Sunday, April 15, 2007

Moving baby and me

I'm 18 years old, and I'm graduating high school this year. I have a son and my parents have guardianship of him. I gave it to them for health insurance only.

My 19-year-old boyfriend of a year and 6 months recently got a job offer in Louisiana. I live in Indiana. The job starts off at $50,000 and maxes out at $100,000, and is something he has always wanted to do. He will never make this much money in any other profession, and I would like to move with him.

I understand it may not work out between us, but that's risk everyone takes. He is not the baby's father, but he might as well be. He has been there for my son and I for a long time. He will be able to fully provide for my son, my college, health insurance and everything else I need.

But I think my parents will hate the idea so much that they may not give my son back to me. They will think I am being selfish and taking him away from them. The only thing that makes me think they won't take him away is that they would not actually have to take care of him. They're very busy taking care of their rental properties. Also, my dad went through this situation with my real mom when I was two years old.
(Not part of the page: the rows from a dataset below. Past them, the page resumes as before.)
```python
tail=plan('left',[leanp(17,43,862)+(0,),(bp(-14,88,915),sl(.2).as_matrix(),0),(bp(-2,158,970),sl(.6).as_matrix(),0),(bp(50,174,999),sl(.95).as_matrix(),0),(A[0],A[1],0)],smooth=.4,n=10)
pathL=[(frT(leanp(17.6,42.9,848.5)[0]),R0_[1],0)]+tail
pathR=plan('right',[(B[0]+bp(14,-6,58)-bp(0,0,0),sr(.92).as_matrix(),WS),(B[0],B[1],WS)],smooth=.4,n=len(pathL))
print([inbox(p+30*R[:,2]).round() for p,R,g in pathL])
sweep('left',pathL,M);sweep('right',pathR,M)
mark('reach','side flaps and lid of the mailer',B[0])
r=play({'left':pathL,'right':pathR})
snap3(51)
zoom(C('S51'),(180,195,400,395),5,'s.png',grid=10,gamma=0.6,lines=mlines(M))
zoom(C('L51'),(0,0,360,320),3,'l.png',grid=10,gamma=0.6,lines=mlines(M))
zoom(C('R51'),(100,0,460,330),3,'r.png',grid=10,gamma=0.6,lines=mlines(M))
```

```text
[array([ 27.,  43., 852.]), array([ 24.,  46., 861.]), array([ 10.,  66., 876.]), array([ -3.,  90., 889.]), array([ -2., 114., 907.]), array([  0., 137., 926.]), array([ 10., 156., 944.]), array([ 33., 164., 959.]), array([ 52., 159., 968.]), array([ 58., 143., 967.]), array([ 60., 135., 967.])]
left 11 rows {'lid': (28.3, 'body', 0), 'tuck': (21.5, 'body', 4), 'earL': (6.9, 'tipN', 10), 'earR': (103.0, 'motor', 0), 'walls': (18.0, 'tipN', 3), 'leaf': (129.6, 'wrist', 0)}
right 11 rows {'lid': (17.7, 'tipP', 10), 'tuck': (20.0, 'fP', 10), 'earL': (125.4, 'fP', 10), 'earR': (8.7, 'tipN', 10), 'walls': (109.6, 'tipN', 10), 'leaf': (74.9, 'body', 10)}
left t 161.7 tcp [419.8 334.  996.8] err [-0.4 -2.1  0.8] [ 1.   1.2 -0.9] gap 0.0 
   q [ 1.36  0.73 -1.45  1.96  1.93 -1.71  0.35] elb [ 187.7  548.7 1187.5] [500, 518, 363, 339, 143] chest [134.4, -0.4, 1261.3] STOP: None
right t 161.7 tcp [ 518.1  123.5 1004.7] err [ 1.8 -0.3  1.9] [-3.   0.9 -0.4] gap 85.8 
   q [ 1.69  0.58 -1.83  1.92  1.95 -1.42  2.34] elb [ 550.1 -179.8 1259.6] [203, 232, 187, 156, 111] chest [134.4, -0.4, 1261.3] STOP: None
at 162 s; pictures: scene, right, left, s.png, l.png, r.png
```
I think my boyfriend and I are more mature than most people our age. Really, I am just trying to do what's best for what I feel is my new family. It's a little soon to move but this a chance that will probably never come up again. It will benefit all of our futures.

My boyfriend and I are planning to just talk to a lawyer to see where we stand, but how do I talk to my family? Is there anything I could say to make them less angry? How can I show them this will benefit my son? Do you think this is a bad thing to do?

Mother May I?

Dear Mother,

Simply put, probably. But let me explain.

You have a chance to move away with your long-term boyfriend. In your e-mail, you described your relationship as strong. It sounds like he is supportive of you and your son, and intends to keep supporting you if you come with him. Let's start with that.

There is just one problem with this situation: he is not legally obligated to support you. It sounds like he's willing to pay for child care while you continue your education, but he doesn't have to do that. What happens if things go bad? Will you have a savings account all your own in case you need to leave him? Will your parents take you back at home? Essentially, you are a single mother with a support system in your parents house. He is neither the baby's father nor your husband, and he's asking you to move to a place where you have no ties. You will need money or an extra job or something just in case. And please, please don't think it could never happen to you. So many single mothers have faced similar situations and found themselves without help, and having a plan will make it more likely that your parents will let your son go.

Now that I've stated this, let's say you've already planned for that possibility and are ready to leave after June. I agree that you need to see legal counsel in case your parents use their status over your child as a bargaining chip. After you speak with an attorney, you and your boyfriend need to sit down with your parents. Your boyfriend needs to calmly explain that he is moving and why and to what. You then need to explain that you would like to go with him, and tell them how you've prepared for this. All of you will need to discuss these topics before you discuss your son's guardianship.

If this doesn't end well as you have imagined it, you may need to pay for an attorney to force your parents' hand. I do not recommend this, however, unless as a last resort. Family issues are best dealt with internally at first.

Your parents can't prevent you from leaving the state with your boyfriend, but they can prevent your child from leaving, and I bet you really don't want to leave him behind. If you approach this as maturely as you say you are, I think you will find the outcome will be favorable.